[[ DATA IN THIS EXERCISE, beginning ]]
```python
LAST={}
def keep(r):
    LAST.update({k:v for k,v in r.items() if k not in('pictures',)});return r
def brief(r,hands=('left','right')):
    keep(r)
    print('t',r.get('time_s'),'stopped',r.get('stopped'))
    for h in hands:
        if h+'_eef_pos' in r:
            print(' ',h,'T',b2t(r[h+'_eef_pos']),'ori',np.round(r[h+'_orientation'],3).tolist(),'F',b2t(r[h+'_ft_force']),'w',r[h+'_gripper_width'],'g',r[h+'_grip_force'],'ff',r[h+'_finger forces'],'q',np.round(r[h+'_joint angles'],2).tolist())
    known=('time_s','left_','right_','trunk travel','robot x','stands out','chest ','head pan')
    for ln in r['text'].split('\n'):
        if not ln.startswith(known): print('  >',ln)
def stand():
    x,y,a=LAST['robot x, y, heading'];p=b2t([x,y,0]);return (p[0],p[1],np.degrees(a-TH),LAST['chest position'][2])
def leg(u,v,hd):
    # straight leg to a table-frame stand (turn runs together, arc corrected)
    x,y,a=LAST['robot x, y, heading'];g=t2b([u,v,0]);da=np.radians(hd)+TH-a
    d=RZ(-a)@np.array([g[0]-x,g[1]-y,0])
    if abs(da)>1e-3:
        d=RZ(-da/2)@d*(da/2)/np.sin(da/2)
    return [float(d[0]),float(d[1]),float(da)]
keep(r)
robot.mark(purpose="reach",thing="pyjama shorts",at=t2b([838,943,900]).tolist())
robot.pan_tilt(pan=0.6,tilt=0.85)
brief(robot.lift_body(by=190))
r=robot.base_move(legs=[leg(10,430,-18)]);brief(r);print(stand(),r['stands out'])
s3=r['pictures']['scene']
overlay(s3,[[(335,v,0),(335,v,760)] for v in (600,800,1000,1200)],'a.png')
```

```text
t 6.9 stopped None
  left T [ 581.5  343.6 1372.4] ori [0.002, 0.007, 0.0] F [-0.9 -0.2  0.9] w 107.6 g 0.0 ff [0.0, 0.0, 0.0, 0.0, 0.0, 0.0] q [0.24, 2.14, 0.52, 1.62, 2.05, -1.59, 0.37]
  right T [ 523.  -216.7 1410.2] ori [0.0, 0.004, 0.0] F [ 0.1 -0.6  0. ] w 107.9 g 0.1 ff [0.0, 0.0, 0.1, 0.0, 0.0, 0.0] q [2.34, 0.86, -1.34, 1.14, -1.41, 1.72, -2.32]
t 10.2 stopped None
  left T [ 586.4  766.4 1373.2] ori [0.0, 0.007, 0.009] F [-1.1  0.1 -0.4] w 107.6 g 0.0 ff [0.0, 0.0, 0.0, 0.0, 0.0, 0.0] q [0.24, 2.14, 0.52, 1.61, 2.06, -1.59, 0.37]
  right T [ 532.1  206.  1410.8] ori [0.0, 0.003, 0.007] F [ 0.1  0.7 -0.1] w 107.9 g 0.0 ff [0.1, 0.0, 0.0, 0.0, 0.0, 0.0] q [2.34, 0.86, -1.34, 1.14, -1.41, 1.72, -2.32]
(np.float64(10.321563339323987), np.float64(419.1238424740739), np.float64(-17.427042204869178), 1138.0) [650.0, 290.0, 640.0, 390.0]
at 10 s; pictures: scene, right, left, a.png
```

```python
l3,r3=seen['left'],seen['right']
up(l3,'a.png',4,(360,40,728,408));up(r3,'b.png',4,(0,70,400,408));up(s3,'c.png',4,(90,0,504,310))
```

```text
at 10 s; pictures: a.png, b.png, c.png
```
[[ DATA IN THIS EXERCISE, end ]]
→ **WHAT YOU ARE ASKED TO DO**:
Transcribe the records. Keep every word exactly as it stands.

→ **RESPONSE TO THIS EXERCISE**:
```python
LAST={}
def keep(r):
    LAST.update({k:v for k,v in r.items() if k not in('pictures',)});return r
def brief(r,hands=('left','right')):
    keep(r)
    print('t',r.get('time_s'),'stopped',r.get('stopped'))
    for h in hands:
        if h+'_eef_pos' in r:
            print(' ',h,'T',b2t(r[h+'_eef_pos']),'ori',np.round(r[h+'_orientation'],3).tolist(),'F',b2t(r[h+'_ft_force']),'w',r[h+'_gripper_width'],'g',r[h+'_grip_force'],'ff',r[h+'_finger forces'],'q',np.round(r[h+'_joint angles'],2).tolist())
    known=('time_s','left_','right_','trunk travel','robot x','stands out','chest ','head pan')
    for ln in r['text'].split('\n'):
        if not ln.startswith(known): print('  >',ln)
def stand():
    x,y,a=LAST['robot x, y, heading'];p=b2t([x,y,0]);return (p[0],p[1],np.degrees(a-TH),LAST['chest position'][2])
def leg(u,v,hd):
    # straight leg to a table-frame stand (turn runs together, arc corrected)
    x,y,a=LAST['robot x, y, heading'];g=t2b([u,v,0]);da=np.radians(hd)+TH-a
    d=RZ(-a)@np.array([g[0]-x,g[1]-y,0])
    if abs(da)>1e-3:
        d=RZ(-da/2)@d*(da/2)/np.sin(da/2)
    return [float(d[0]),float(d[1]),float(da)]
keep(r)
robot.mark(purpose="reach",thing="pyjama shorts",at=t2b([838,943,900]).tolist())
robot.pan_tilt(pan=0.6,tilt=0.85)
brief(robot.lift_body(by=190))
r=robot.base_move(legs=[leg(10,430,-18)]);brief(r);print(stand(),r['stands out'])
s3=r['pictures']['scene']
overlay(s3,[[(335,v,0),(335,v,760)] for v in (600,800,1000,1200)],'a.png')
```

```text
t 6.9 stopped None
  left T [ 581.5  343.6 1372.4] ori [0.002, 0.007, 0.0] F [-0.9 -0.2  0.9] w 107.6 g 0.0 ff [0.0, 0.0, 0.0, 0.0, 0.0, 0.0] q [0.24, 2.14, 0.52, 1.62, 2.05, -1.59, 0.37]
  right T [ 523.  -216.7 1410.2] ori [0.0, 0.004, 0.0] F [ 0.1 -0.6  0. ] w 107.9 g 0.1 ff [0.0, 0.0, 0.1, 0.0, 0.0, 0.0] q [2.34, 0.86, -1.34, 1.14, -1.41, 1.72, -2.32]
t 10.2 stopped None
  left T [ 586.4  766.4 1373.2] ori [0.0, 0.007, 0.009] F [-1.1  0.1 -0.4] w 107.6 g 0.0 ff [0.0, 0.0, 0.0, 0.0, 0.0, 0.0] q [0.24, 2.14, 0.52, 1.61, 2.06, -1.59, 0.37]
  right T [ 532.1  206.  1410.8] ori [0.0, 0.003, 0.007] F [ 0.1  0.7 -0.1] w 107.9 g 0.0 ff [0.1, 0.0, 0.0, 0.0, 0.0, 0.0] q [2.34, 0.86, -1.34, 1.14, -1.41, 1.72, -2.32]
(np.float64(10.321563339323987), np.float64(419.1238424740739), np.float64(-17.427042204869178), 1138.0) [650.0, 290.0, 640.0, 390.0]
at 10 s; pictures: scene, right, left, a.png
```

```python
l3,r3=seen['left'],seen['right']
up(l3,'a.png',4,(360,40,728,408));up(r3,'b.png',4,(0,70,400,408));up(s3,'c.png',4,(90,0,504,310))
```

```text
at 10 s; pictures: a.png, b.png, c.png
```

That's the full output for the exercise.